RICHARD BOTKIN: SENIOR VICE PRESIDENT-FINANCIAL ADVISOR; MORGAN STANLEY SMITH BARNEY; ROSEVILLE, CALIF.
AUM: APPROXIMATELY $100 MILLION.
ABOUT HIS INQUIRING MIND: “In talking to clients, if you ask good questions, they’ll tell you everything.”
Probing for information, perceptive financial advisor Richard Botkin knows the right questions to ask clients and how to ask them. But little did the former Marine imagine that one day he’d put that talent to work as an investigative author. His first book, six years in the writing, is a 652-page account that sheds new light on the Vietnam War.
Ride the Thunder: A Vietnam War Story of Honor and Triumph, released last summer by WND Books, focuses on a few heroes — in particular, two U.S. Marine officers who were advisors to the South Vietnamese and one South Vietnamese Marine major — who were chiefly responsible for countering North Vietnam’s Easter Offensive of 1972, thus foiling a Communist invasion of South Vietnam.
Writing is a big departure from Botkin’s work as a senior vice president-FA with Morgan Stanley Smith Barney. But penning this particular book isn’t too surprising: the ex-infantry officer, 53, has patterned a life of multifaceted service.
“I did it to bless the Marines and their families who I wrote about. The Marine Corps blessed me in so many intangible ways. It was my way of giving back,” says Botkin from his office in Roseville, Calif., a suburb of Sacramento.
The FA manages about $100 million in assets for mostly small business owners with investable assets of between $250,000 to $3 million.
Personal wealth isn’t what drives this father of two with wife Sharon.

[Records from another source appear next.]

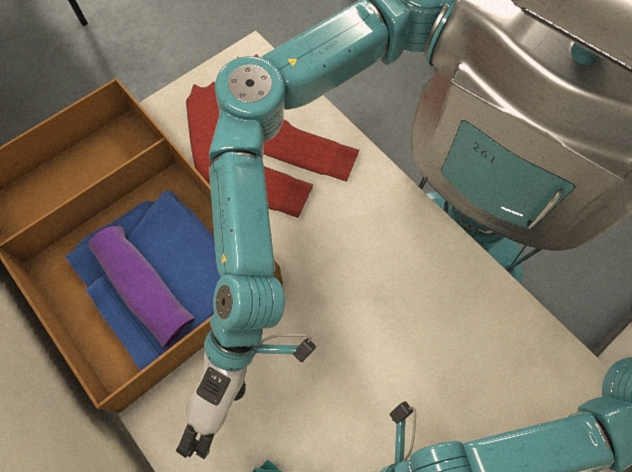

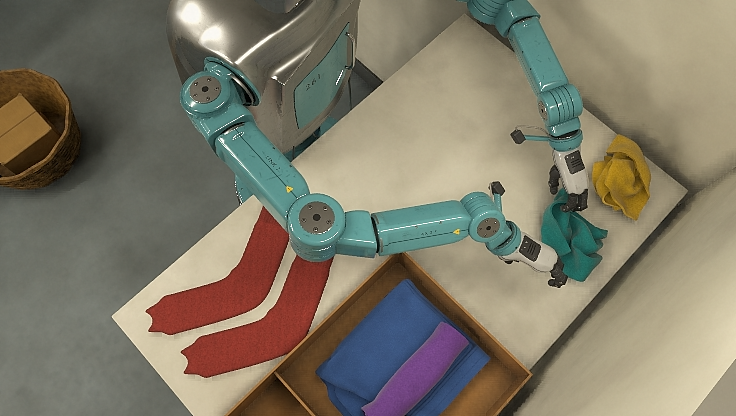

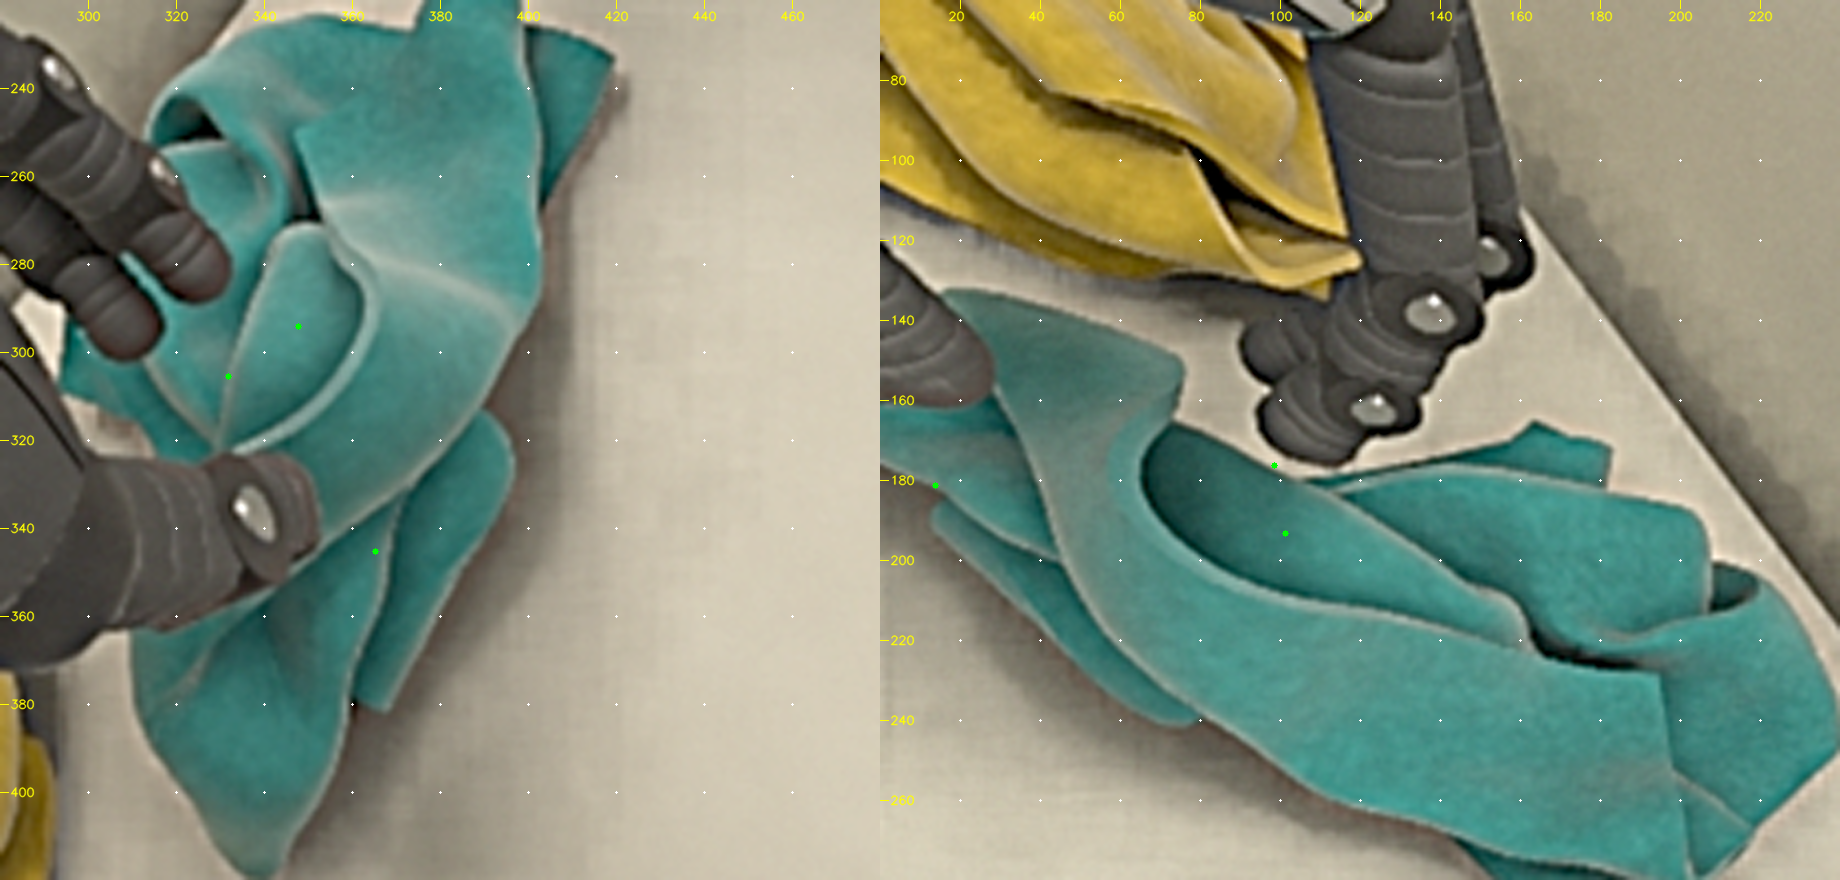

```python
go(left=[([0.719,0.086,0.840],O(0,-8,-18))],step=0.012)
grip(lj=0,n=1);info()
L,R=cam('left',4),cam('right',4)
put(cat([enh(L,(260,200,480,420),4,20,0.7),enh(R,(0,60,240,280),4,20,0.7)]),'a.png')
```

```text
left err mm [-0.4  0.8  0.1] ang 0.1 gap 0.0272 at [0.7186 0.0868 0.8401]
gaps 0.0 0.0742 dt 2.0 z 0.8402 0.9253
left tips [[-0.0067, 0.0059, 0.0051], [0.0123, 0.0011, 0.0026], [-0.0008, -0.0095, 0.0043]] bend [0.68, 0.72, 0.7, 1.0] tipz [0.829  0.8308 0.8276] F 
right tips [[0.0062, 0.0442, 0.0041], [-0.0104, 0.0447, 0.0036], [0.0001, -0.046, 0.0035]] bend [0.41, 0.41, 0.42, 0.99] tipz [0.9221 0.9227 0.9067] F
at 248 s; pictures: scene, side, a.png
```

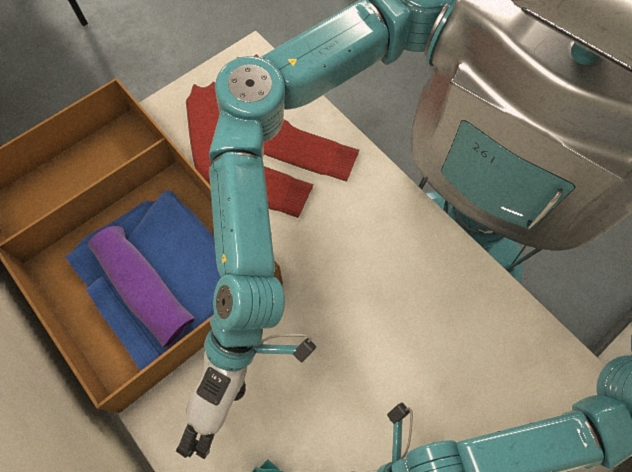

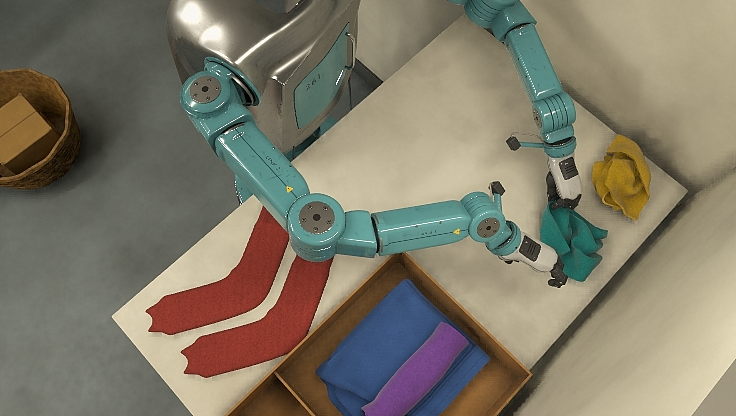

He regularly works community mentoring programs and volunteers at his church.
“It’s important to make money and do well, but there are other things in addition that are more important: serving to the higher cause and helping other people,” he says.
MSSB Roseville branch manager Craig Weis notes that the latter is what Botkin is all about. “Richard values success not by the dollar but by how he helps other people and gives back to society. That’s the way he lives his life. He runs a very clean business and is always looking to do the right thing.”
From 1980 to 1995 Botkin was first on active duty — in Okinawa, the Philippines and Korea — and then in the reserves. He didn’t serve in Vietnam but once the war ended, had been “struck by how much misinformation there was and that the South Vietnam story hadn’t been adequately reported,” he says. “My book tells the Vietnam side of things.”
Botkin wrote Ride the Thunder in spare time but figures that the 6,000 hours he devoted to the project cost him business opportunities.
He doesn’t regret it. “It wasn’t an effort to make money.”
It was partly an effort to set the record straight. “The main Vietnam Marine in my book fought from 1962 through 1975 and was wounded nine times. When the War was lost, the Communists put him in a ‘reeducation’ camp for 11 years. The first four, his wife didn’t know if he was dead or alive.”
A portion of the book’s proceeds go to the Injured Marine Semper Fi Fund, which also supports sailors and soldiers serving with Marines.